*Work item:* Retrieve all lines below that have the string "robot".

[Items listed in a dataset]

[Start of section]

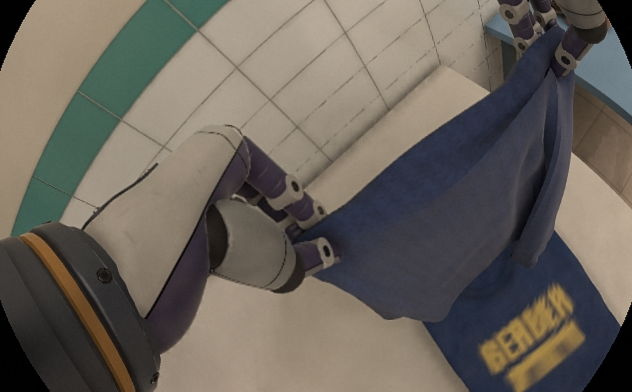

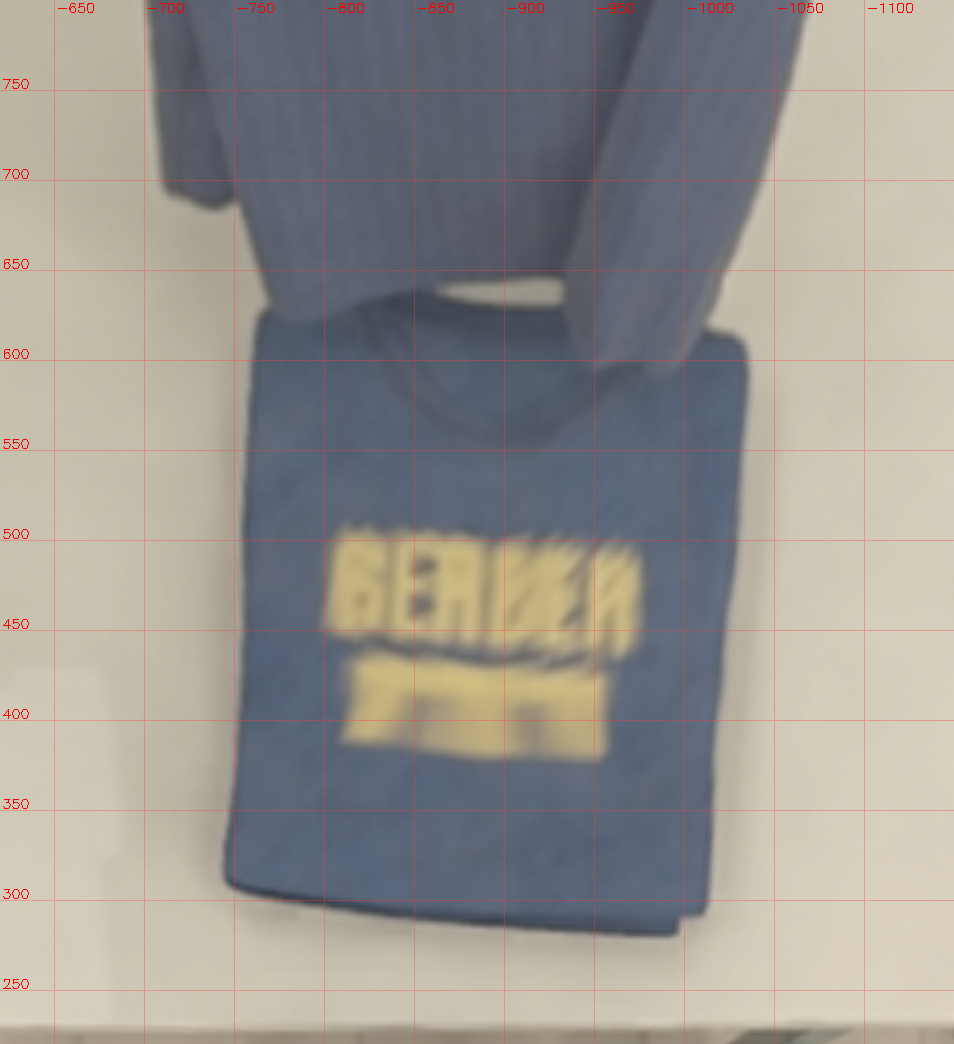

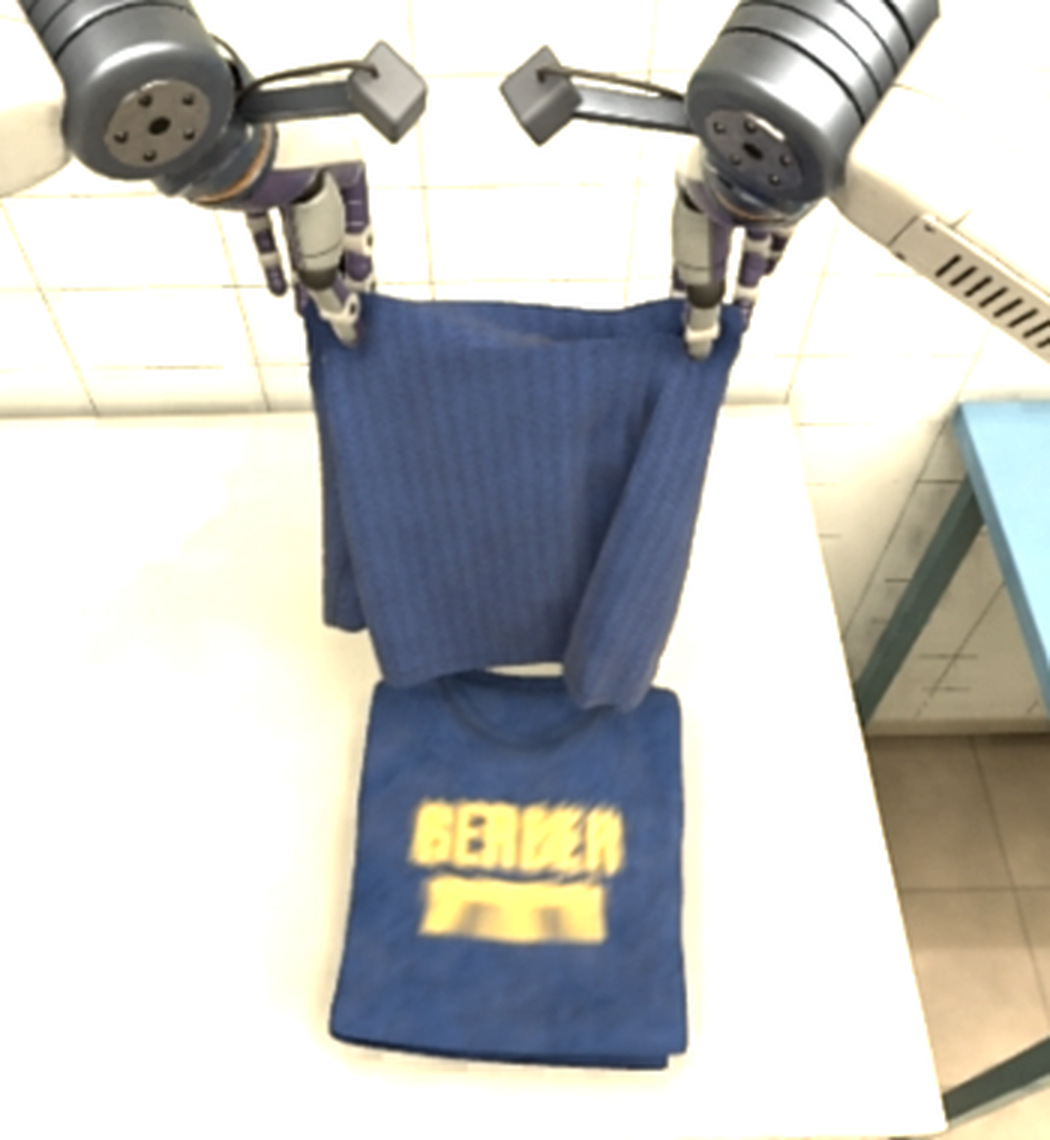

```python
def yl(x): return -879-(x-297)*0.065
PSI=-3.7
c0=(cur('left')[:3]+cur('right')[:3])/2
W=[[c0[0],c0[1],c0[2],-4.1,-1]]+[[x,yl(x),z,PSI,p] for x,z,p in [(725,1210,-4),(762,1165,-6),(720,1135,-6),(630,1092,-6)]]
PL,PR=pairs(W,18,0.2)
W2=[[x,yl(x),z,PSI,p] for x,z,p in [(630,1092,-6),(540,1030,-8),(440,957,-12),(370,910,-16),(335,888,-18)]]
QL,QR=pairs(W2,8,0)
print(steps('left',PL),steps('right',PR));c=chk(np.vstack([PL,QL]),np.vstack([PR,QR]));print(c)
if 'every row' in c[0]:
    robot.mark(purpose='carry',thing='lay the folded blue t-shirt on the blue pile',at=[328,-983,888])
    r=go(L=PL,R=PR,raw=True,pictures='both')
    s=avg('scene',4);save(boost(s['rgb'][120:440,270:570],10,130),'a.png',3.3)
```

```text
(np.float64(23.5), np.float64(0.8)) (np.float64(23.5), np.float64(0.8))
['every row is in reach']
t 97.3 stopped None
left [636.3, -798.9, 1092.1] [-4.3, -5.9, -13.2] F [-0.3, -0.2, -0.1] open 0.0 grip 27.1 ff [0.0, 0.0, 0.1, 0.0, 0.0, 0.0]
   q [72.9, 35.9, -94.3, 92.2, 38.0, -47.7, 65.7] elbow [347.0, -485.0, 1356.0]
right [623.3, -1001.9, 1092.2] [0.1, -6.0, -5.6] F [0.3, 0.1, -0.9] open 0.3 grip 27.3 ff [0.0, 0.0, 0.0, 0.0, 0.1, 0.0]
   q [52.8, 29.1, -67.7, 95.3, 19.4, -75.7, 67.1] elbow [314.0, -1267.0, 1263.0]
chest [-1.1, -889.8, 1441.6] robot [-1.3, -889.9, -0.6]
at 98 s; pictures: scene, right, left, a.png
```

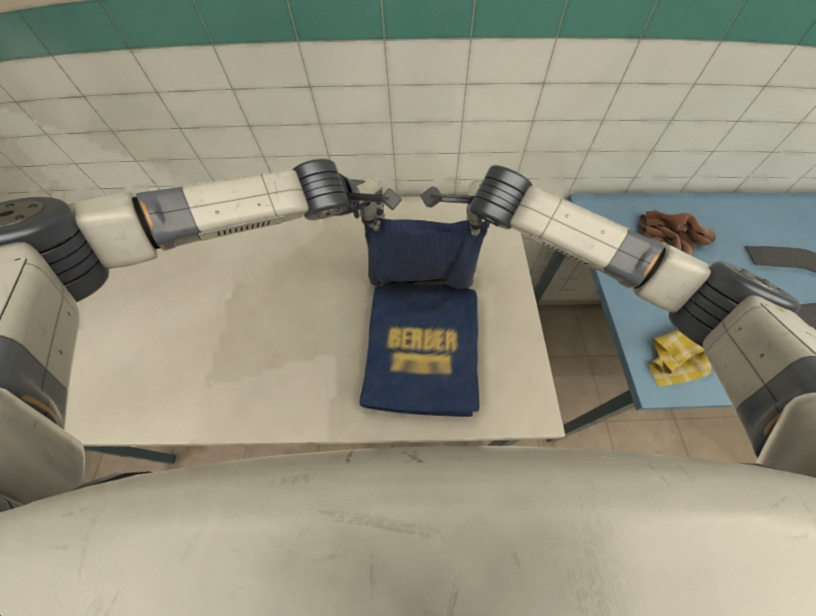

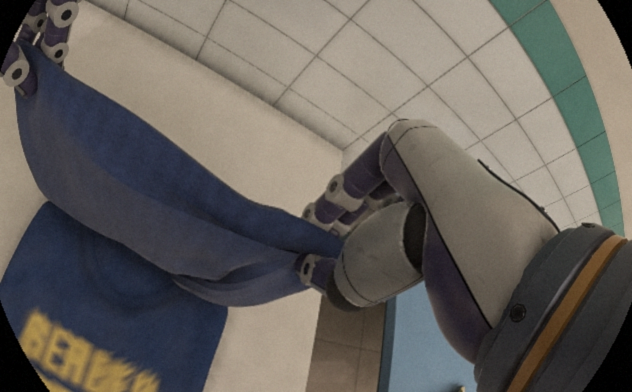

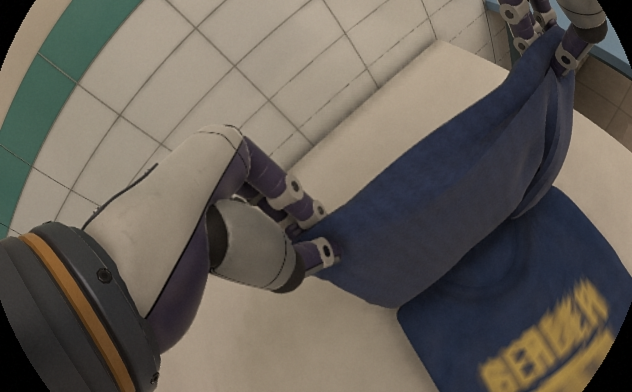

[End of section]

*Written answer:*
    robot.mark(purpose='carry',thing='lay the folded blue t-shirt on the blue pile',at=[328,-983,888])
chest [-1.1, -889.8, 1441.6] robot [-1.3, -889.9, -0.6]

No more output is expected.